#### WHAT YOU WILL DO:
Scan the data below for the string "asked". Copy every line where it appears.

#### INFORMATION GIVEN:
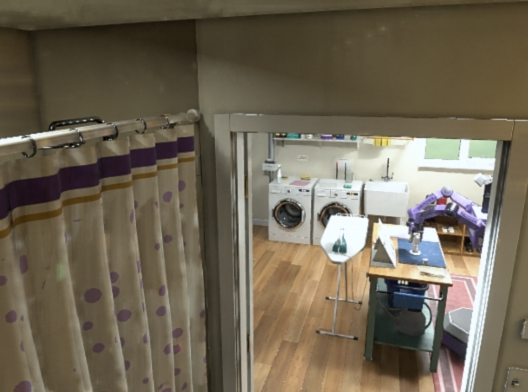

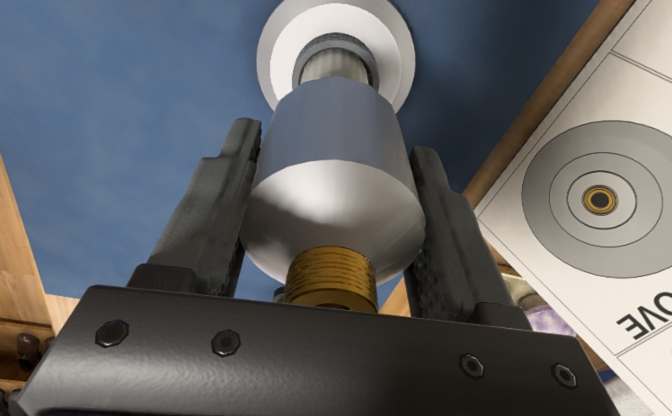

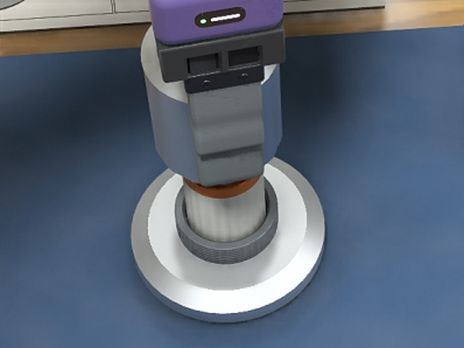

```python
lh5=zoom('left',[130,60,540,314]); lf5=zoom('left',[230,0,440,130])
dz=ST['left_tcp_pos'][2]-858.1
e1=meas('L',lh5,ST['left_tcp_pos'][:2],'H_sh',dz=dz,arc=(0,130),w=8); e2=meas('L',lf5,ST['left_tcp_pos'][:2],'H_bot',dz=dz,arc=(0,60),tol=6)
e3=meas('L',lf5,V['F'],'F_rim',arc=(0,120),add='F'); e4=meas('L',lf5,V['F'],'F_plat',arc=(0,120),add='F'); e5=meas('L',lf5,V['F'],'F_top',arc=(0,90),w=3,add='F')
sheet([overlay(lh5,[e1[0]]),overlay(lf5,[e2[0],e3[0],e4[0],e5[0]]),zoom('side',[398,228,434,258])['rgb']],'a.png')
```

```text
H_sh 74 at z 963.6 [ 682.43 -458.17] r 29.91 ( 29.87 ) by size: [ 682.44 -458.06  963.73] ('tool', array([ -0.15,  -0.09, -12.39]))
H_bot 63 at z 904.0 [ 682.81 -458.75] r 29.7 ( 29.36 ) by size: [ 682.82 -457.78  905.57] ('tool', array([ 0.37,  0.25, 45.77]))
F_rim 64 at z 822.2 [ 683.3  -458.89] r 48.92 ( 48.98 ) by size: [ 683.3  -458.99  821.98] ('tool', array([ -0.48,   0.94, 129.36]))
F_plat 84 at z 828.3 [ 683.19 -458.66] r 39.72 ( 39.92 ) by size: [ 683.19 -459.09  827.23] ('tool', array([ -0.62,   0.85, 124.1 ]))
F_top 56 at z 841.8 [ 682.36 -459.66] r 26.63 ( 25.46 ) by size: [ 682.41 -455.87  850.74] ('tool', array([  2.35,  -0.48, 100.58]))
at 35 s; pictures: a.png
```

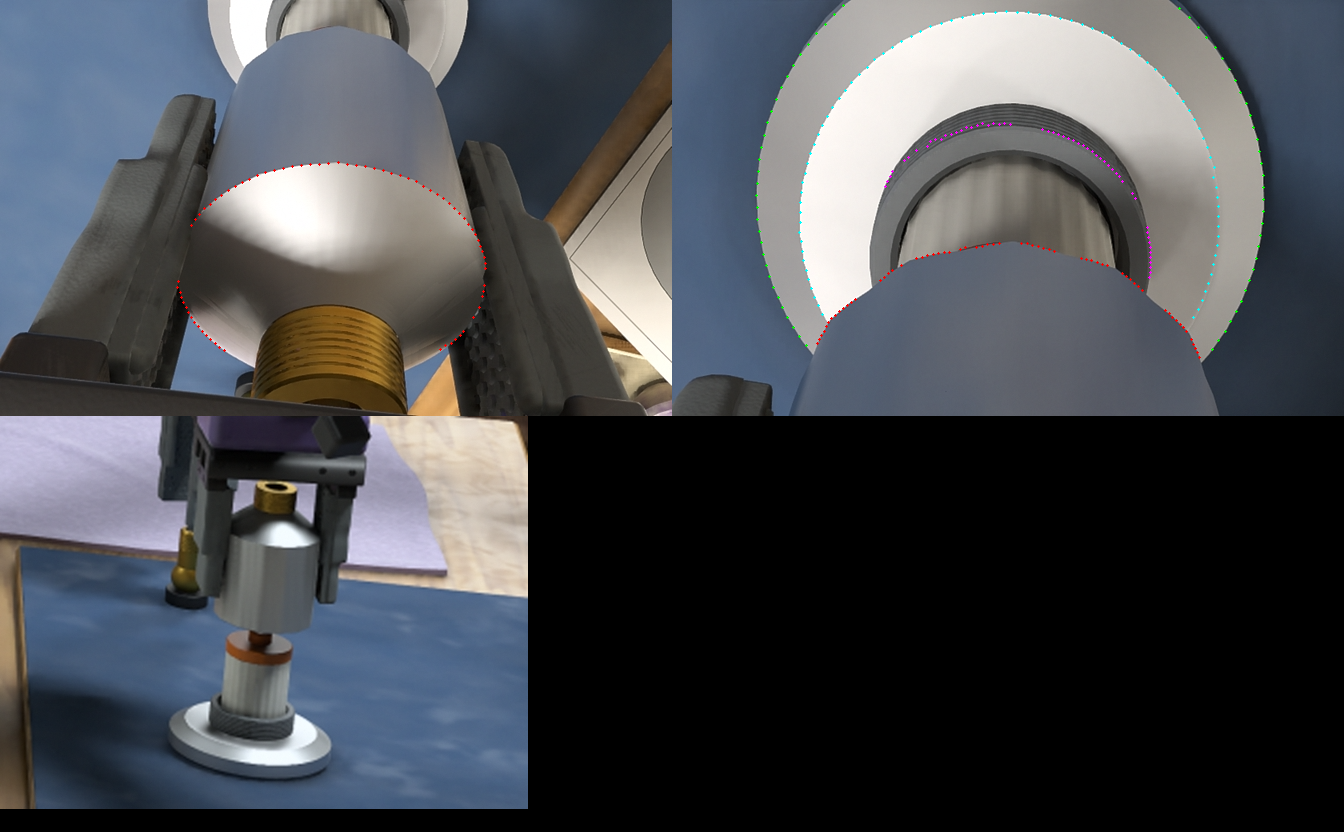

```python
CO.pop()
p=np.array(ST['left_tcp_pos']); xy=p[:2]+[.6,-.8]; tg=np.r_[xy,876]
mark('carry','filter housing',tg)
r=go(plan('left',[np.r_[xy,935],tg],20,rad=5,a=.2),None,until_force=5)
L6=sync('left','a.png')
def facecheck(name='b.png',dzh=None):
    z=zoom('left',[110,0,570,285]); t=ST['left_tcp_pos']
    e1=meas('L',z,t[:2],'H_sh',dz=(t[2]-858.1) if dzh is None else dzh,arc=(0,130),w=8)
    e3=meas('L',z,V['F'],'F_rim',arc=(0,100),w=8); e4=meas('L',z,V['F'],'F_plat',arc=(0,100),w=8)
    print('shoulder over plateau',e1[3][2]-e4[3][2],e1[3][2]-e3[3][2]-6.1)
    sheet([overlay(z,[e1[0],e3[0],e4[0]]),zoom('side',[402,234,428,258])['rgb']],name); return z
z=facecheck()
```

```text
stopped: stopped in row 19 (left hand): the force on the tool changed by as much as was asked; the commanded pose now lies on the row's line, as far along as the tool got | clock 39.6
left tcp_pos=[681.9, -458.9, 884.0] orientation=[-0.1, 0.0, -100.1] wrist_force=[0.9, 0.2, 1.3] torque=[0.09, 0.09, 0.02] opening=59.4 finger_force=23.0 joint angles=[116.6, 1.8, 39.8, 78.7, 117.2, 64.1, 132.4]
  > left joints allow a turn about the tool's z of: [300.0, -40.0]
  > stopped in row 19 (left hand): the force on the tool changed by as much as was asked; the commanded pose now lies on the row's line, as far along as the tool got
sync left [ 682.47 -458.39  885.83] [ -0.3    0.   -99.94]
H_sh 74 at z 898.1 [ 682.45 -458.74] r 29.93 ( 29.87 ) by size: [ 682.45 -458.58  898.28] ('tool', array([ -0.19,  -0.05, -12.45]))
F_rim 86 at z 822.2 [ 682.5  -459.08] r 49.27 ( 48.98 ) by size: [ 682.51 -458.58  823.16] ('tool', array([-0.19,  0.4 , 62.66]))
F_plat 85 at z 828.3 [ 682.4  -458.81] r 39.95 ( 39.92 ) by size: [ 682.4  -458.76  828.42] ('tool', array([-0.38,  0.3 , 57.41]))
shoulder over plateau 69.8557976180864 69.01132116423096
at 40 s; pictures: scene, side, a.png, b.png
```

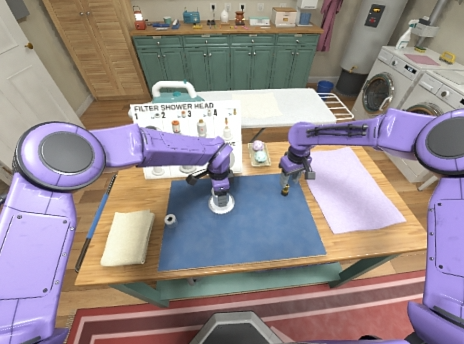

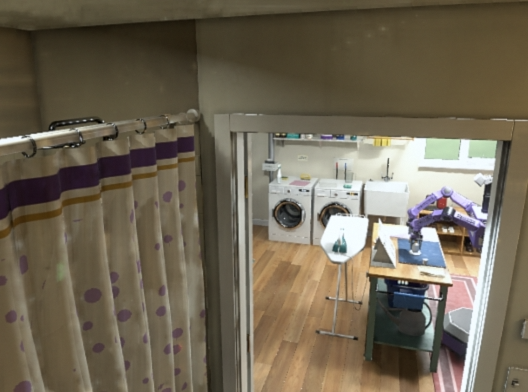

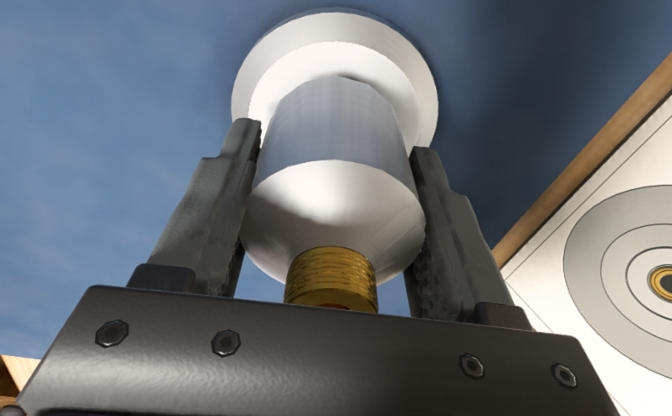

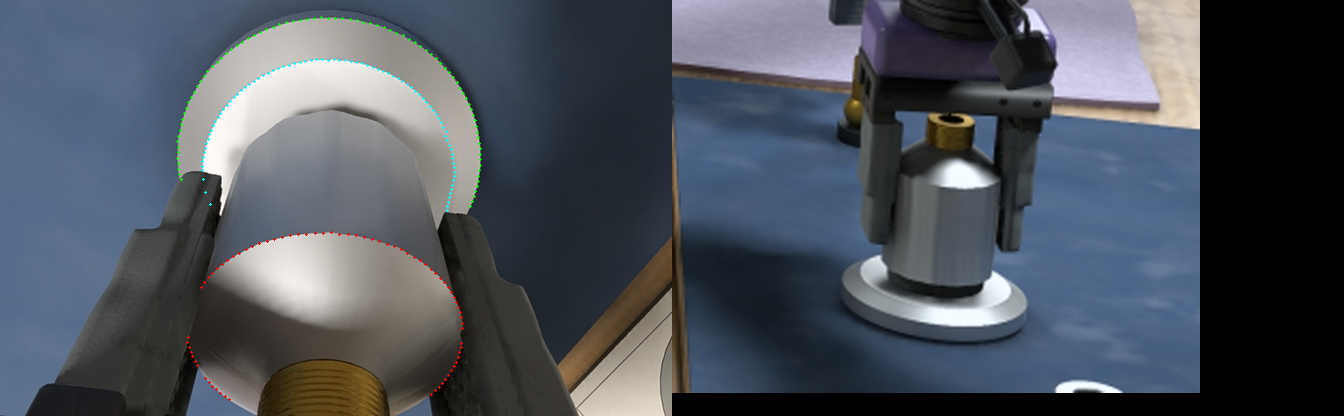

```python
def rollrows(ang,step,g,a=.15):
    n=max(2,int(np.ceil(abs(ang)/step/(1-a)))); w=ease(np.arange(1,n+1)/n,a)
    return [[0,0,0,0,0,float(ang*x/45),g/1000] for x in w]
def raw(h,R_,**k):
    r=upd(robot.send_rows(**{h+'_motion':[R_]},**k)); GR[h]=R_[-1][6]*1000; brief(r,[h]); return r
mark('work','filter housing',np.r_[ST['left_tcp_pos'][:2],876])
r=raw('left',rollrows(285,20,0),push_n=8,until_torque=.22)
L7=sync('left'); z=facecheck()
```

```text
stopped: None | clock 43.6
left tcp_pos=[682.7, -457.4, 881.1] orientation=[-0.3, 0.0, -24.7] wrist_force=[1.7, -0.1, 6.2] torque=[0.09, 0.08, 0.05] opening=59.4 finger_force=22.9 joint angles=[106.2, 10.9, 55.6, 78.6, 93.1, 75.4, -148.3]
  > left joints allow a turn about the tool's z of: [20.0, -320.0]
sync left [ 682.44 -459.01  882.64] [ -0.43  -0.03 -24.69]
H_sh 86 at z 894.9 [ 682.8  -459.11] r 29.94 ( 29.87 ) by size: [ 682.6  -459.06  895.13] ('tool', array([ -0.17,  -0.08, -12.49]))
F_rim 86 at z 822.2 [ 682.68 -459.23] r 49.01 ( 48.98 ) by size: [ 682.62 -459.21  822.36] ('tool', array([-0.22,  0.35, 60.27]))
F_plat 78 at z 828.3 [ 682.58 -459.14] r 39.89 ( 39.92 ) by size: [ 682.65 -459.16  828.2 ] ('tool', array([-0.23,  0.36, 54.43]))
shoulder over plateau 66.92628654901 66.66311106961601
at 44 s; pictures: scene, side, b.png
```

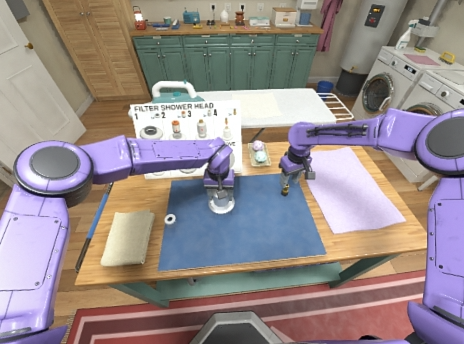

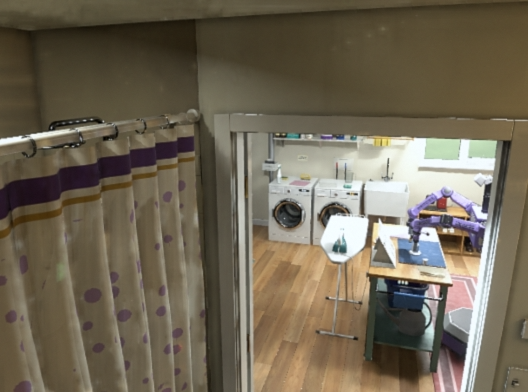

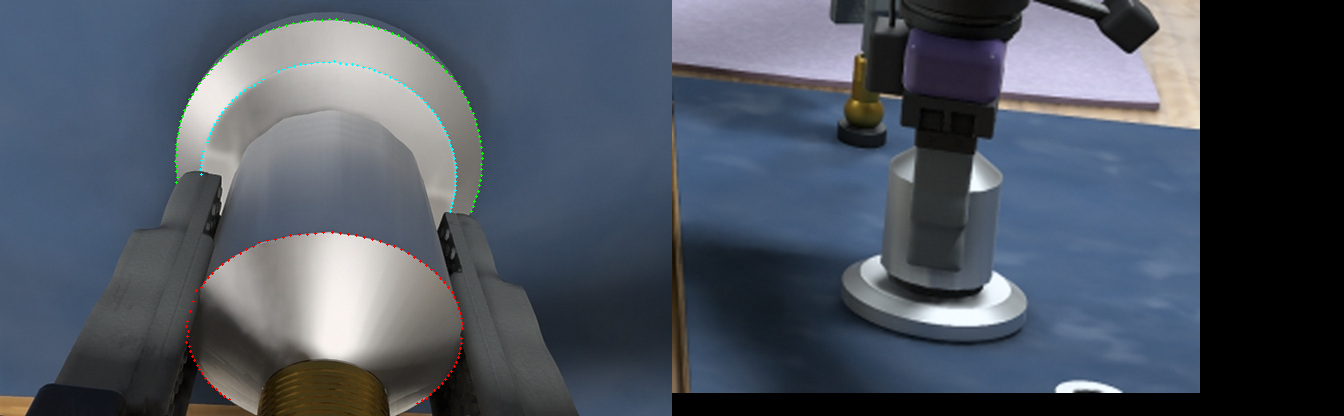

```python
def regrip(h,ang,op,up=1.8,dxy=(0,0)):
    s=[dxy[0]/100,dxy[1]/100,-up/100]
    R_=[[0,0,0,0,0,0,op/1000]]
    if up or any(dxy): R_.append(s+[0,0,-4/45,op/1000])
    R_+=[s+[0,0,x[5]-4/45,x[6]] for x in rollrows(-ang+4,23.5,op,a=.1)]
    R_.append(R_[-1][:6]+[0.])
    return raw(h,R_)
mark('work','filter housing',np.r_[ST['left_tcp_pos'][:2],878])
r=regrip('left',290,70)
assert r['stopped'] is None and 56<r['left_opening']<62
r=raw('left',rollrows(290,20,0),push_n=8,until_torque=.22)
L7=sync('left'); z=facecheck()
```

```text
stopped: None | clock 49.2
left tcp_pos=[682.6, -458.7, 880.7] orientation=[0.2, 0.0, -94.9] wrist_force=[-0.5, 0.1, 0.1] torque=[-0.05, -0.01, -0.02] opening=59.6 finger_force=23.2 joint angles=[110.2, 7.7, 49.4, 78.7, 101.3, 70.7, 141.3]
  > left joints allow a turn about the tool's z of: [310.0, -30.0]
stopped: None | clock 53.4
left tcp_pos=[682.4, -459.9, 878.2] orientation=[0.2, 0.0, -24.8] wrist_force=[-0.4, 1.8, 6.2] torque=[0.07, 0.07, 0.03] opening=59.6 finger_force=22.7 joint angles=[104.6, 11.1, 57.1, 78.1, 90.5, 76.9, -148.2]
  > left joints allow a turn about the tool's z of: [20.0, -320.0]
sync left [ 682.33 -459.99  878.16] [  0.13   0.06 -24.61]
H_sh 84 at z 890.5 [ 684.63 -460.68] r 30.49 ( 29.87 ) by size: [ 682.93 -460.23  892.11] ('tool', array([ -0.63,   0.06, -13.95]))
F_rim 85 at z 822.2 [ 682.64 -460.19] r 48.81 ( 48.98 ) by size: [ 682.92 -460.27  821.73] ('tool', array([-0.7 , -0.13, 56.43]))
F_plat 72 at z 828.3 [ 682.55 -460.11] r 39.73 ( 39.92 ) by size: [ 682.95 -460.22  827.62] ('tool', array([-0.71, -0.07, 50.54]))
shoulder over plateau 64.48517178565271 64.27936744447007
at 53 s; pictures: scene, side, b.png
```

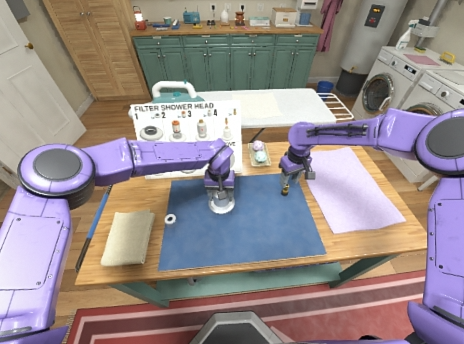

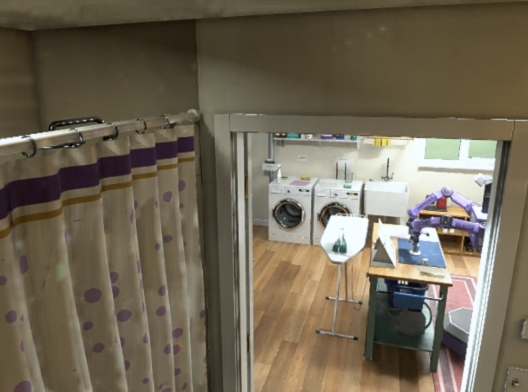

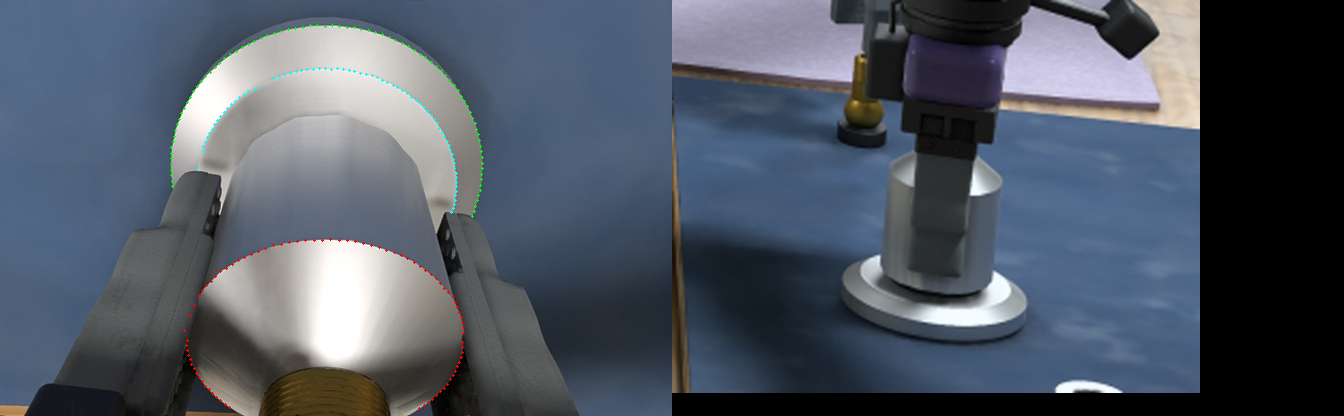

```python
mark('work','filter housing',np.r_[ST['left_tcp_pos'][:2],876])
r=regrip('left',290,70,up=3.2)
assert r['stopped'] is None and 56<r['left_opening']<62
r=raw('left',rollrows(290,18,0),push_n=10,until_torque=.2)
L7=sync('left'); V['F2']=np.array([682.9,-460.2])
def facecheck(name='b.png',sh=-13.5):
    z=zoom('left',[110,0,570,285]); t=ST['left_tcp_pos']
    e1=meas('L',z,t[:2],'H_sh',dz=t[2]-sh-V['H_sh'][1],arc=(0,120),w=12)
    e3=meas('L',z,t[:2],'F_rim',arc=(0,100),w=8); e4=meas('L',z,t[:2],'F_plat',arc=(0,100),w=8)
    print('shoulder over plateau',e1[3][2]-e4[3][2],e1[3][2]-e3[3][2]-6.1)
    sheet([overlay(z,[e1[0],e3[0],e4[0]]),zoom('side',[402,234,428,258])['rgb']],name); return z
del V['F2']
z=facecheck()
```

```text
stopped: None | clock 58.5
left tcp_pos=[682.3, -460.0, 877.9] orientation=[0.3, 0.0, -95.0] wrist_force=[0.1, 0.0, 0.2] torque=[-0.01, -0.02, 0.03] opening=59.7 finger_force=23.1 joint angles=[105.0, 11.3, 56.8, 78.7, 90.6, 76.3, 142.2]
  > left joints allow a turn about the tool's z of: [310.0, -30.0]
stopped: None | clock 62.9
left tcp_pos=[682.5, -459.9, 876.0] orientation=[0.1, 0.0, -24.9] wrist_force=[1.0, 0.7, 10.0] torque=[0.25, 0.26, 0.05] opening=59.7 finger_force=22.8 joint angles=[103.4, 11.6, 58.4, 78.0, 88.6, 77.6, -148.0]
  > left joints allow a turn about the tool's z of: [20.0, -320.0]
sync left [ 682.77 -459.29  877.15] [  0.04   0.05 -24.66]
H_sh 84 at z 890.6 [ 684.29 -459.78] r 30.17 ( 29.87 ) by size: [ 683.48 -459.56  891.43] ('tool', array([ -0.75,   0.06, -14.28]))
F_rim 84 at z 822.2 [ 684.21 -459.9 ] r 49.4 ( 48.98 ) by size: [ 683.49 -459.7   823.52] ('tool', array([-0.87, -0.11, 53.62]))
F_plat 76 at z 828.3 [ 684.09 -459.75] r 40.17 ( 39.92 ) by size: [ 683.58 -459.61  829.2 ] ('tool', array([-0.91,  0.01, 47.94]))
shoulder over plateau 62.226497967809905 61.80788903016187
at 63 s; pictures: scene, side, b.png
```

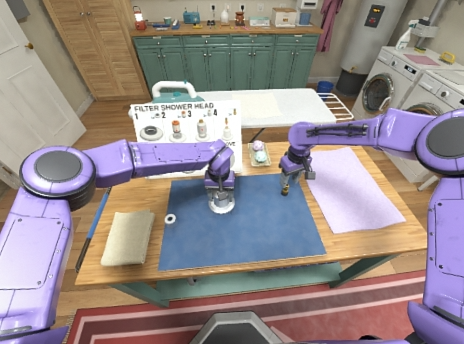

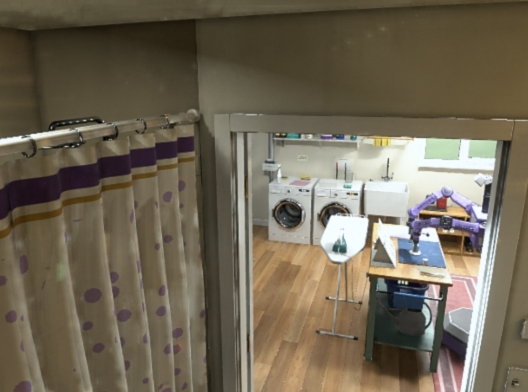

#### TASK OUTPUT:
stopped: stopped in row 19 (left hand): the force on the tool changed by as much as was asked; the commanded pose now lies on the row's line, as far along as the tool got | clock 39.6
  > stopped in row 19 (left hand): the force on the tool changed by as much as was asked; the commanded pose now lies on the row's line, as far along as the tool got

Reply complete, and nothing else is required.